You may not know this, but I’m a paranoid guy. Seriously. I grew up paranoid, and even now it’s something that haunts me. Like, it’s a real thing.
When I was a kid living with my dad, we lived in a cul-de-sac. Any time during the day or night, if my dad was in the living room and somebody came to the end of the street and turned around, or even if one of the neighbors pulled into their driveway, he would get up, go to the window, and look out. Just to see who it was. That made me paranoid.
It followed me. As a teenager I lived with my mom and I had this one window in my bedroom that was high up on the wall. It was just high enough that I could look out it while standing up. Even then I thought, at night, people were in the back yard just watching me from it, even though in order to see me I would have had to be standing at the window, and they would have had to be quite a distance away from me, and they would have only seen my head.
The feeling stayed with me up until now. In the very back of my house, almost the entire back wall is window, and while living here for ten plus years I always left the curtains closed. I have a great view, but I left the curtains closed, because at night I’m sure someone is standing in my back yard looking at me. Even though it’s almost impossible for anybody back there to see me. I know it’s ridiculous, but that’s how I feel. Mostly at night.
Standing at my kitchen sink I feel like someone is watching me through that window, and I always feel like someone is going to run by that window and shoot me through it. And it’s very possible for someone to be out there at night and see me through it, if I’m standing at the sink.

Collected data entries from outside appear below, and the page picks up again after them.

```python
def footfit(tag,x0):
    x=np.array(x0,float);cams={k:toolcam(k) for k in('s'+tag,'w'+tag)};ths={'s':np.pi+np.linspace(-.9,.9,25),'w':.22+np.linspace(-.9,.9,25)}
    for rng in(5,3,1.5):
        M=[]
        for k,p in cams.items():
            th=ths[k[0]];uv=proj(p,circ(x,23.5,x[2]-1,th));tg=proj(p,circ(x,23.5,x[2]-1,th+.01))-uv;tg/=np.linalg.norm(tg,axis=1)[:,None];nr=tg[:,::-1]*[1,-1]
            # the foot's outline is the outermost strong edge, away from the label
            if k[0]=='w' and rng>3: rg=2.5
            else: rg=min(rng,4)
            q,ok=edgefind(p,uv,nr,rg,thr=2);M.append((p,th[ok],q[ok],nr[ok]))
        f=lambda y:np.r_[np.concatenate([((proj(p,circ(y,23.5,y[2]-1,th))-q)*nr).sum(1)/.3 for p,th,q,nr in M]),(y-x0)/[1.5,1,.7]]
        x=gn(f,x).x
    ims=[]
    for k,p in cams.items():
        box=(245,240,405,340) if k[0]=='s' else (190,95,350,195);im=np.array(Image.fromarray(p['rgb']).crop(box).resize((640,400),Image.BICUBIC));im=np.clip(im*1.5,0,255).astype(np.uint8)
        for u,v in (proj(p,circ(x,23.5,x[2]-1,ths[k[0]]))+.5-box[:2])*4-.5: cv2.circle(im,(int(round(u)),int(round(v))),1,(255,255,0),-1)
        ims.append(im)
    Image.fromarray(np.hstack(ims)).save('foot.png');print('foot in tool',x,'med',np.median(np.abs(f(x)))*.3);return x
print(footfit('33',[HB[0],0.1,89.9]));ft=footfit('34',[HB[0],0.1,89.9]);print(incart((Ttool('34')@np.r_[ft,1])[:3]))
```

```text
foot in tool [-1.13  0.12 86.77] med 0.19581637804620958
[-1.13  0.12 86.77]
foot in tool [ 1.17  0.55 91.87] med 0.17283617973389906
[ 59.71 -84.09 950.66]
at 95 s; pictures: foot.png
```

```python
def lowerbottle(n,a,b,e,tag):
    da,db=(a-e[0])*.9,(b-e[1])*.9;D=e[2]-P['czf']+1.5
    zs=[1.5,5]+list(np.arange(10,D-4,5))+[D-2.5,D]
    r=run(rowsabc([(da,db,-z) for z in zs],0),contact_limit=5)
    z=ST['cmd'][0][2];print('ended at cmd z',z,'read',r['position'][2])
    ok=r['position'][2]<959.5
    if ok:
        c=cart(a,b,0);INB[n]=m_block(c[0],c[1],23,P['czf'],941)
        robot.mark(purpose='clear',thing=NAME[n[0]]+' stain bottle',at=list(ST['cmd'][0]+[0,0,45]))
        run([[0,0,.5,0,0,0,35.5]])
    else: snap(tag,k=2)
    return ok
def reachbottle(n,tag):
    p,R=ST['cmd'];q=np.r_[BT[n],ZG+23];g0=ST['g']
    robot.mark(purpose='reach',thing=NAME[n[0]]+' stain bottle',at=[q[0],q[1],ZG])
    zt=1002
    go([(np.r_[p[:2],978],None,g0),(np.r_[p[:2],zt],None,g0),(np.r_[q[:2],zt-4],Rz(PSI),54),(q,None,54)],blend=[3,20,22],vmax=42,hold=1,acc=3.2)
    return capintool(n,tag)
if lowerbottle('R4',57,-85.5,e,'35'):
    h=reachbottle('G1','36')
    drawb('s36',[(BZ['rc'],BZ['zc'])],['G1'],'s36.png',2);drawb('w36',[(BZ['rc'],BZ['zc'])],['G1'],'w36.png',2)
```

This feeling happens each and every time I’m standing at that window at night. Seriously.
As far as being seen through the back window, my wife leaves the curtains there pulled open to let light in during the day, and we never close them. At night, I always have the feeling as if someone were standing out there just watching me.
When I woke up tonight my wife had the blinds on our front door open, which look right in to our bed (we have a small apartment). I told her to close them. She said nobody was out there, and I’m sure nobody is out there, but I was completely paranoid. She brought up the curtains over the big window and how they’re open and I told her how they make me paranoid too. She just rolled her eyes at me.
Oh, public bathrooms are the worst. At my job, for a long time (and I’m not sure why) one of the ceiling tiles was gone. Holy fuck, never mind cameras, someone is up there watching me pee. If I go into a big public restroom and can’t lock the door, or if THERE IS NO DOOR, fuck fuck fuck. If there are multiple stalls, I ALWAYS look under them to see if there’s anybody else in the bathroom with me. Crapping in public isn’t even a real thing that happens in my life, unless it’s absolutely necessary. And those bathroom stall doors that have huge gaps between them and the main wall of the stall. Yeah, that only means someone is standing there watching me do my business while I’m doing it and can’t see them watching me.
What about urinals? Nope. Those don’t exist. One time a few years back, my friends and I went to a drive-in theater. During intermission I had to pee, so I went to the bathroom. There was a line, and of course it started in the bathroom. When it was my turn, the urinal opened up. There were like 3 other guys behind me, in the bathroom, waiting. I was standing at the urinal and I was shaking so bad I couldn’t pee, because I was sure all of those guys had their eyes on me the whole time. I finally gave up and left. It’s been that way ever since for me. I can’t do urinals. Hell, if I just go to the bathroom, only in MY bathroom at home do I not feel like someone is standing on the other side of the door with their ear to the door, listening to me.
When I take a shower, I always feel like someone slipped in to the bathroom quietly and is just standing on the other side of the curtain, listening to me shower. And it could only be my wife, and she wouldn’t do that. WOULD SHE?!
If a car pulls up next to me at a light, all of the inhabitants of that car are just staring at me. When I go shopping I always do my best to not look suspicious, because every security camera IS ON ME THE WHOLE TIME.
This is serious shit. I’m fucking paranoid. I grew up that way. I feel like someone is out to get me and it’s just a matter of time. I hate going outside because of it, seriously. It’s a battle, every day, just for me to get by without going nuts. One of these days I’ll never leave the house and everybody will be all, “What’s wrong with him? I never thought he’d be this way!” Yeah, I’ve always been that way, I just hide it well.
I can’t live without windows. I’d feel too boxed in, and I wouldn’t be able to look out of the windows to see if somebody was there or not. I just won’t look out of them at night, because I’ll be gunned down.